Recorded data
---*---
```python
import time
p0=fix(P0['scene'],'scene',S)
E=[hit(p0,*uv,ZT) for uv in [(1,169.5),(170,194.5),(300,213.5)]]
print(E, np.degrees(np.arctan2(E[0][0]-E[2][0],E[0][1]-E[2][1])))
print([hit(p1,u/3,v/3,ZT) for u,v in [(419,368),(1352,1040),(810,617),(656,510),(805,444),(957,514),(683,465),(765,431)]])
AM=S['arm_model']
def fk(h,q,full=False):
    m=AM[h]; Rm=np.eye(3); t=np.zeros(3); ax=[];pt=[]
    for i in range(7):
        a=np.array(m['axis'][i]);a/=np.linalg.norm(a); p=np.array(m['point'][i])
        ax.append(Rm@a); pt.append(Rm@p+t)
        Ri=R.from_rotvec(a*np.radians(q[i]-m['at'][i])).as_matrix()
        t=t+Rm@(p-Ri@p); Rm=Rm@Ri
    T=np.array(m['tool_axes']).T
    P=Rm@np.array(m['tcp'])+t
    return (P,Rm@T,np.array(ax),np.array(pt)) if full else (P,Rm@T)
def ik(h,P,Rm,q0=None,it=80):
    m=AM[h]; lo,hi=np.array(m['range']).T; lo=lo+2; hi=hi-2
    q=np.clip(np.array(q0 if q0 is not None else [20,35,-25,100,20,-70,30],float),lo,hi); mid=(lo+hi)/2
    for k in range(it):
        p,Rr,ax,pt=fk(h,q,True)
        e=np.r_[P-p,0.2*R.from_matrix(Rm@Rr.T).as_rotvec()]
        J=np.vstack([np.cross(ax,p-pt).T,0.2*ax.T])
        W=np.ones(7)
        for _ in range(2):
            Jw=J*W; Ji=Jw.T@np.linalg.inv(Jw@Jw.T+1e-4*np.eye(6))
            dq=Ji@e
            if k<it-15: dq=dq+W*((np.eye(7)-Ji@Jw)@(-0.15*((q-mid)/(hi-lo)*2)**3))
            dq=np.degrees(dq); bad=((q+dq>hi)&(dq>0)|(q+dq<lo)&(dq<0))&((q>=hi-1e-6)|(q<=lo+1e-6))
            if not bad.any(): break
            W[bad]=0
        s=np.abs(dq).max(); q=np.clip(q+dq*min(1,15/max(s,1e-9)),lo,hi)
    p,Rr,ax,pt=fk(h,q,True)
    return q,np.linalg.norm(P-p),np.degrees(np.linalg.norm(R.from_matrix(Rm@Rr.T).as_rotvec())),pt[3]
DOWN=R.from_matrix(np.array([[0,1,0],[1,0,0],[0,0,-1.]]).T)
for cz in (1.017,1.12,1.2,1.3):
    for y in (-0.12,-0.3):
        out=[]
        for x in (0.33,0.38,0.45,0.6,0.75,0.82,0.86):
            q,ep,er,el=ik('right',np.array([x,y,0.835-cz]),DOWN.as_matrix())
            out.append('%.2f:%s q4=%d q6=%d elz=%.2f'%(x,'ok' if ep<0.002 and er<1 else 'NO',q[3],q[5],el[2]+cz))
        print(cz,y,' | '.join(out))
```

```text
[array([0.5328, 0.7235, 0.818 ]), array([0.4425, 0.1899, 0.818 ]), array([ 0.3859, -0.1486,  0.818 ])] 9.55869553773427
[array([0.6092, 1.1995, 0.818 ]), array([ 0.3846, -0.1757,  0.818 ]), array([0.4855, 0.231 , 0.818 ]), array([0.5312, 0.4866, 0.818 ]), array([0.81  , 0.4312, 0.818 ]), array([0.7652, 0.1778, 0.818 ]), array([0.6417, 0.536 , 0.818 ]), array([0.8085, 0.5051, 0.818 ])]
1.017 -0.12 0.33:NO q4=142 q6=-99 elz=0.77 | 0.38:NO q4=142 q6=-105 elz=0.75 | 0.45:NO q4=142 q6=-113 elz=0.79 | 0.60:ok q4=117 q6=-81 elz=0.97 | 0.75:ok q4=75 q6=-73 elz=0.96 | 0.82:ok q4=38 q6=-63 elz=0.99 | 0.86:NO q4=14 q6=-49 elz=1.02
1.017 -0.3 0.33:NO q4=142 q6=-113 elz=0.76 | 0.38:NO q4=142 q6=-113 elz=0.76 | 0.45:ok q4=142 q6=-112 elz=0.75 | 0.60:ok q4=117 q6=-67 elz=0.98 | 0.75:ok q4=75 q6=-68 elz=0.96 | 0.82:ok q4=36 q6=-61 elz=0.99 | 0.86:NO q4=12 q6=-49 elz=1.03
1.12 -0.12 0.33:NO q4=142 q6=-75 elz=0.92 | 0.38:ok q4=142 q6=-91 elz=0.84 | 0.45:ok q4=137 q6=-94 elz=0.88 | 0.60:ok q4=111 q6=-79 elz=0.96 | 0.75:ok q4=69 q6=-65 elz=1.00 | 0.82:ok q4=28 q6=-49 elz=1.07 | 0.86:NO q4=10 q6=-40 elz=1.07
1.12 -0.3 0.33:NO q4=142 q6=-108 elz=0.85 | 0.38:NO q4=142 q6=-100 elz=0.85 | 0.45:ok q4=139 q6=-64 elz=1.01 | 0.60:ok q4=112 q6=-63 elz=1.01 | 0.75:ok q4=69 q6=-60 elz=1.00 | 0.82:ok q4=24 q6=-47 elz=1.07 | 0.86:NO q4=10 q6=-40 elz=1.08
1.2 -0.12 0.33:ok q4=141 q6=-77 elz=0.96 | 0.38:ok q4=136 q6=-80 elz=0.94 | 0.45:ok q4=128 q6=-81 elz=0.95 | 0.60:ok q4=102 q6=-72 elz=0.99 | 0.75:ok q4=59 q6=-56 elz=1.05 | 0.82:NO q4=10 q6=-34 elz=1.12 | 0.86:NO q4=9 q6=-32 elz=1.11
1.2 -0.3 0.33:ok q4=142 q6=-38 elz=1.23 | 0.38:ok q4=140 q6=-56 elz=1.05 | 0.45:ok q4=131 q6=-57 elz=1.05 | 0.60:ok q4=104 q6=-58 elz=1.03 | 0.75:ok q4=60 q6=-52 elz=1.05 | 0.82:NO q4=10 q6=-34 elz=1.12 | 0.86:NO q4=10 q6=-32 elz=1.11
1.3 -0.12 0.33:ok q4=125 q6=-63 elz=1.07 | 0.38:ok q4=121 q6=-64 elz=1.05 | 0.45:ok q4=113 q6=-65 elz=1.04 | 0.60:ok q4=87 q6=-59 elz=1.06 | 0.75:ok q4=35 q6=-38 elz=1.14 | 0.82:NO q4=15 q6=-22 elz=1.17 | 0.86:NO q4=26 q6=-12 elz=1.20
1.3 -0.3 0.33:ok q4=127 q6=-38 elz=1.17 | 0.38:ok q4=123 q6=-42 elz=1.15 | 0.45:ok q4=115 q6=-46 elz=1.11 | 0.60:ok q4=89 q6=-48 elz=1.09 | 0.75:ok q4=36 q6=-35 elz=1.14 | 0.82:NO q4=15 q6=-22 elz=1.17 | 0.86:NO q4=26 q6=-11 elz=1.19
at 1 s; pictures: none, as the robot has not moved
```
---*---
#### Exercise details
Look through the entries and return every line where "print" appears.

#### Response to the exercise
print(E, np.degrees(np.arctan2(E[0][0]-E[2][0],E[0][1]-E[2][1])))
print([hit(p1,u/3,v/3,ZT) for u,v in [(419,368),(1352,1040),(810,617),(656,510),(805,444),(957,514),(683,465),(765,431)]])
        print(cz,y,' | '.join(out))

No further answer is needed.